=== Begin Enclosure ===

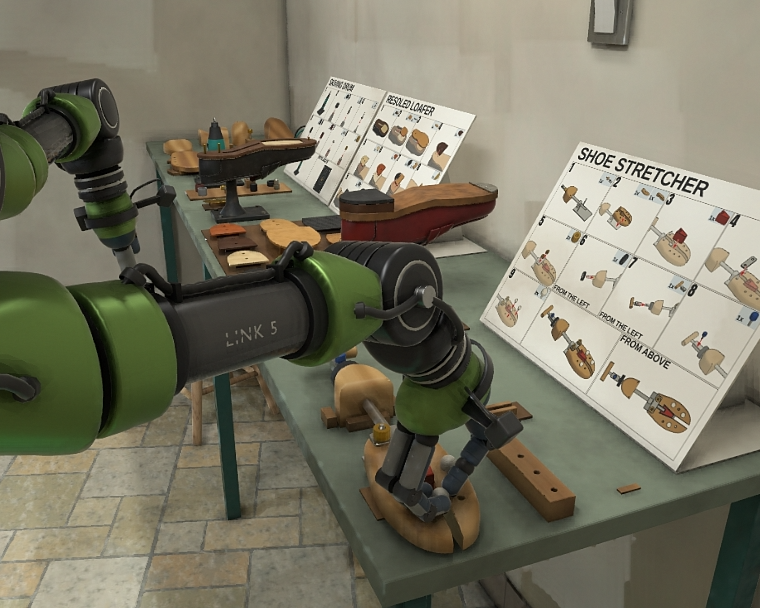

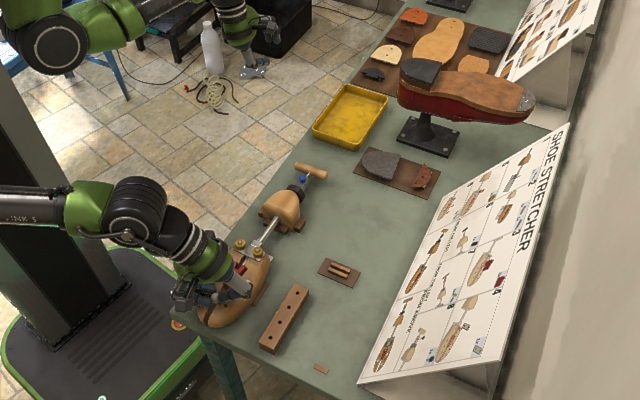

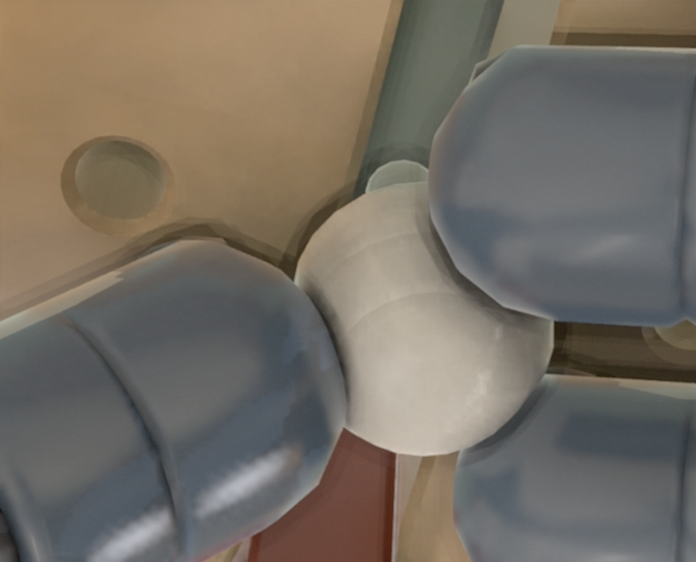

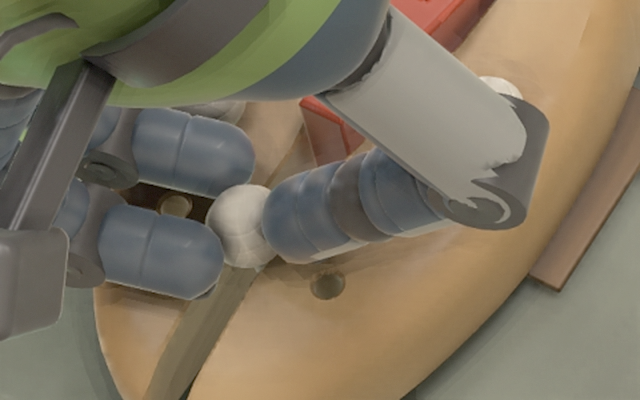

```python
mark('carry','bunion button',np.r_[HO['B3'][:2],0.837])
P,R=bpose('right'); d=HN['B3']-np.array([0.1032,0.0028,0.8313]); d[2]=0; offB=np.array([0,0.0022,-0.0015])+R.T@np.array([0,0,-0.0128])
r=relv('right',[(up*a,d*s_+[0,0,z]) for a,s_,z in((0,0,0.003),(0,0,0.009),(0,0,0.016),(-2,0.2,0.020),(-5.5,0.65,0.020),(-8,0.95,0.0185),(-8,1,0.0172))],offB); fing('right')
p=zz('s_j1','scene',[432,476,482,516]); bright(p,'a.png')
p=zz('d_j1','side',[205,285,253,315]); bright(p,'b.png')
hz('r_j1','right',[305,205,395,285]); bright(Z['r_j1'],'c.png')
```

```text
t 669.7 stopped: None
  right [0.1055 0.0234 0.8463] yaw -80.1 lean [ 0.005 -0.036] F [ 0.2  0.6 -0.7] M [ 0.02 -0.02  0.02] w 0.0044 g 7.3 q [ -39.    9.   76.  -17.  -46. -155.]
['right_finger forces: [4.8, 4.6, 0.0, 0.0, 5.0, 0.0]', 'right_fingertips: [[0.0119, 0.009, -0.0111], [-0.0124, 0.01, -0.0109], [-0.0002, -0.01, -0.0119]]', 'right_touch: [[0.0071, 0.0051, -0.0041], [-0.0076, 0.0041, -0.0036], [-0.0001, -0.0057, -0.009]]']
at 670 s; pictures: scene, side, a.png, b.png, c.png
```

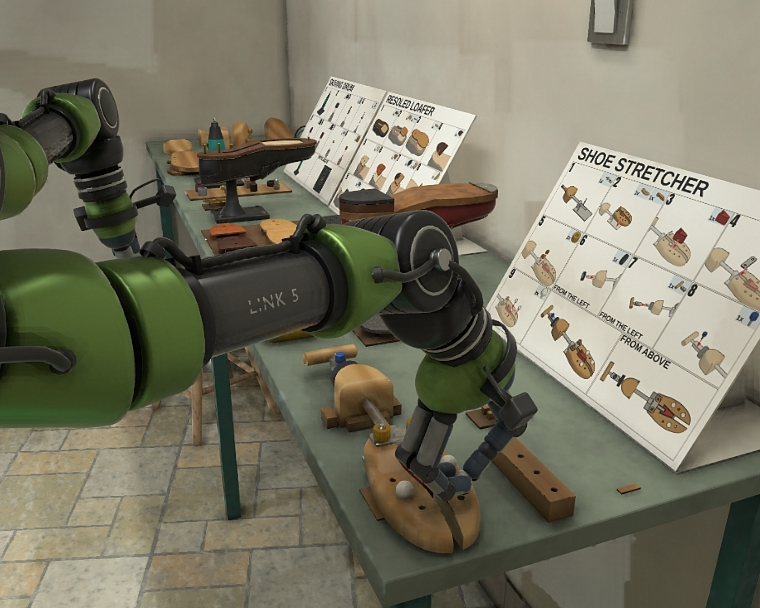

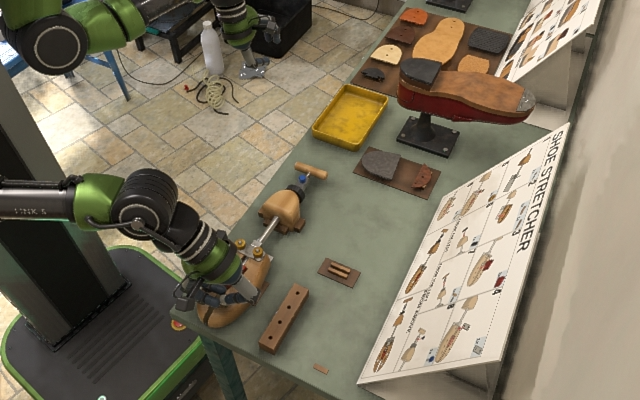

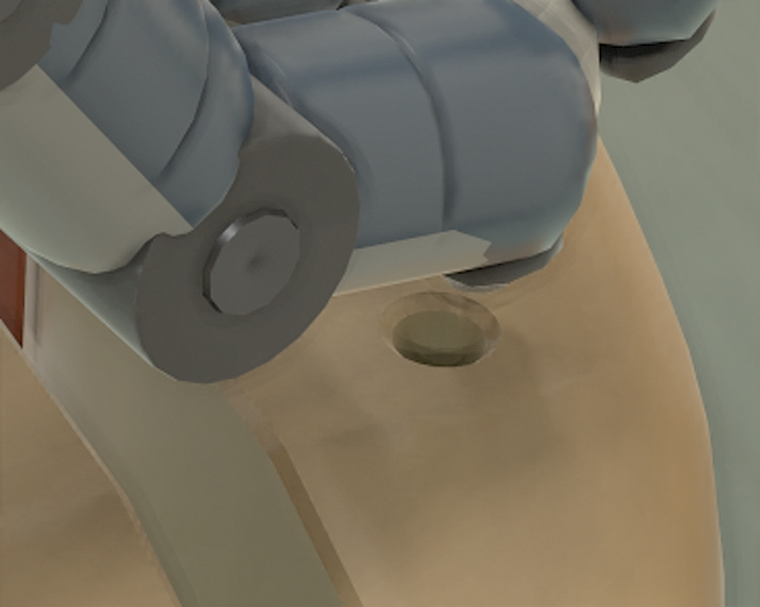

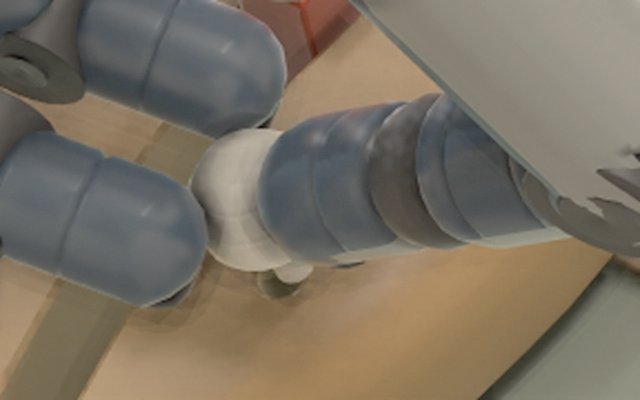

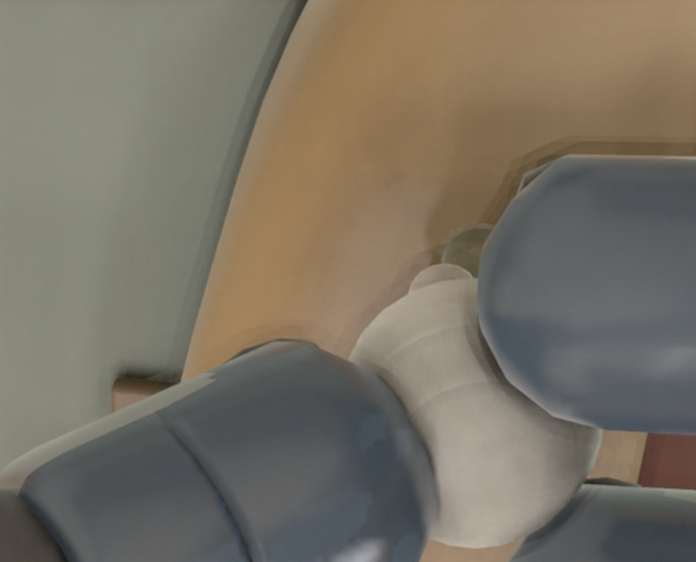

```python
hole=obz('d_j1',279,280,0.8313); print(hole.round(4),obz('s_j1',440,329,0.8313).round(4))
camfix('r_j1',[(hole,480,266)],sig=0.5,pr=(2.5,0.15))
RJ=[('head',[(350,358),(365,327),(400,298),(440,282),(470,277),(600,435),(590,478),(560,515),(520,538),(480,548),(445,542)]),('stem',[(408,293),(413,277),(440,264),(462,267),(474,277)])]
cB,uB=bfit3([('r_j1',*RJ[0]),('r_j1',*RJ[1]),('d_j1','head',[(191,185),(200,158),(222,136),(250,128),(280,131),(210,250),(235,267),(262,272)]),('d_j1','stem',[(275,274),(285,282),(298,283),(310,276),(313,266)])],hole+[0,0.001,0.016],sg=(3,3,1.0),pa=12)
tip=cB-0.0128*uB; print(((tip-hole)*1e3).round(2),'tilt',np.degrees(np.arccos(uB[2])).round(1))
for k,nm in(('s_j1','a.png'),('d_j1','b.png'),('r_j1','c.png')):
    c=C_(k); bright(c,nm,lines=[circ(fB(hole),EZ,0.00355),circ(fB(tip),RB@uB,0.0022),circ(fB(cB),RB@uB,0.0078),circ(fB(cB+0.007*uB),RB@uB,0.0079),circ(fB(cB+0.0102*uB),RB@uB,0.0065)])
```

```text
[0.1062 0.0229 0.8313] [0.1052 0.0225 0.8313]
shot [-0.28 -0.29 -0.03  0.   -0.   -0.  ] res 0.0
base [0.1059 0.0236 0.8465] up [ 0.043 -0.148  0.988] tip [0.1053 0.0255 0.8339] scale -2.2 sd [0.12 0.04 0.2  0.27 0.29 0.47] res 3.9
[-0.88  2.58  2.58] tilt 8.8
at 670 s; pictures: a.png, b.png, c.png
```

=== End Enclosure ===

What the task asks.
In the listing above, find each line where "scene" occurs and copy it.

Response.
p=zz('s_j1','scene',[432,476,482,516]); bright(p,'a.png')
at 670 s; pictures: scene, side, a.png, b.png, c.png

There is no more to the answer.